Writes and executes validation plans and protocols. Performs qualification and validation status assessments. Provides validation support to cross-functional project teams to ensure radiopharmaceutical manufacturing and packaging / labeling processes and support systems are in compliance with company validation guidelines and current industry practices.
Key Responsibilities/Essential Functions
- Act as study director responsible for driving the completion of validation activities, including writing and reviewing protocols, executing and/or coordinating protocol execution, and writing final reports.
- Provide guidance and assistance as needed to resolve sterilizer and control temperature chamber requalification issues, assuring timely and clear communication to stakeholders and assistance with documentation of events in the Quality Management System (QMS).
- Represent Validation Group on project teams and report progress and adherence to the schedule, as required.
- Ensure proper validation protocols and reports are developed and followed to ensure compliance with LMI validation guidelines, pharmaceutical industry requirements and regulations (e.g., FDA, EMA, PIC/s).
- Work independently to collect, organize and evaluate validation data and keep validation management informed of progress and any obstacles.
- Proactively review validation status of current equipment, systems, utilities and facilities in order to perform documented periodic validation assessments, risk analyses and identify remedial activity.
- Support inspection readiness, participate in regulatory agency inspections and provide audit support, as required.
- Build a strong working relationship with other departments and contribute to a high performance culture.
- Collaborate well with project team and work efficiently in a team environment.

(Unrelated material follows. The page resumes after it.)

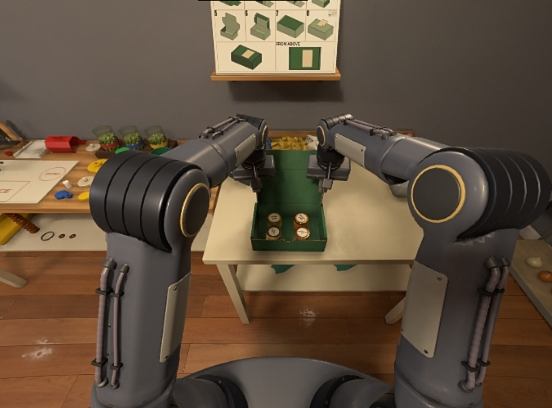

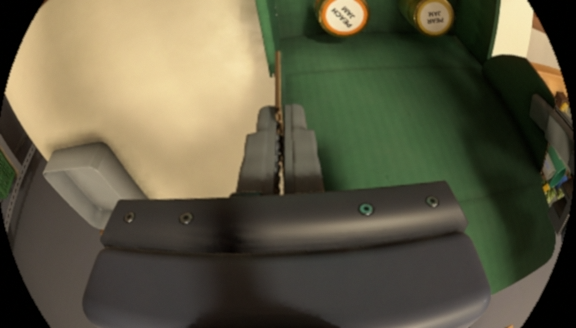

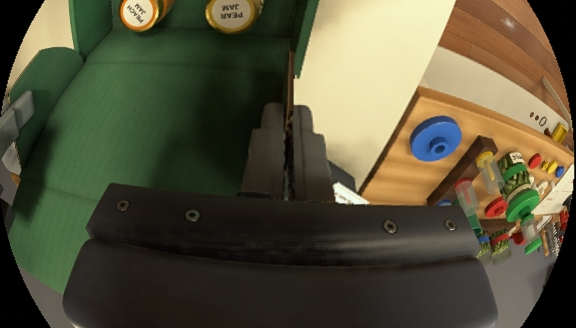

Communicate effectively with management, contractors, validation consultants and vendors.
- Actively promote safety rules and awareness. Demonstrates good safety practices at all times including the appropriate use of protective equipment. Report and take initiative to correct safety & environmental hazards.

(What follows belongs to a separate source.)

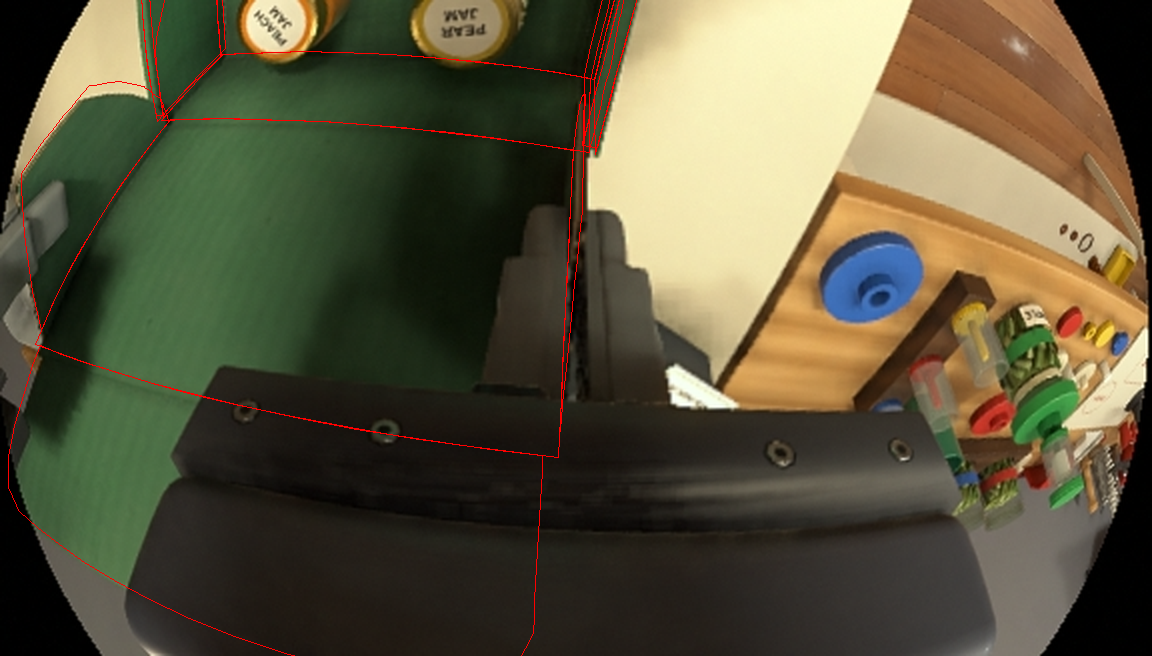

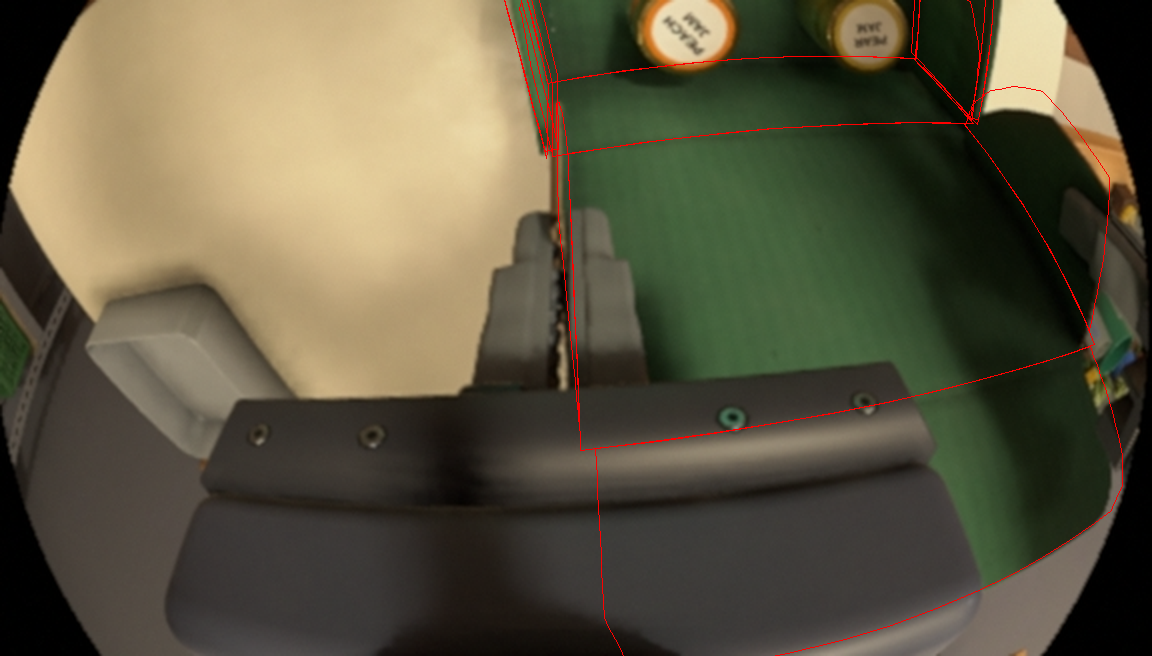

- Actively demonstrate the Lantheus values of accountability, quality, efficiency, customer service, collaboration and safety.
- BS degree in science or engineering and a minimum of 5 years validation experience in the pharmaceutical, biopharmaceutical or medical device industry.
- Demonstrated proficiency and knowledge of cGMPs, pharmaceutical industry validation practices, and change control practices required.
- Hands on validation experience with pharmaceutical manufacturing equipment, including sterilizers and depyrogenation ovens, equipment and component cleaning, controlled environments and pharmaceutical utilities.
- Demonstrated ability to effectively write technical documents, including test plans, protocols and reports.
- Strong organization and communication skills along with sufficient computer skills to effectively work with documentation applications such as Microsoft Word and Excel.
- Demonstrated ability to work independently and in cross-functional teams.
- Knowledge of project management tools is a plus.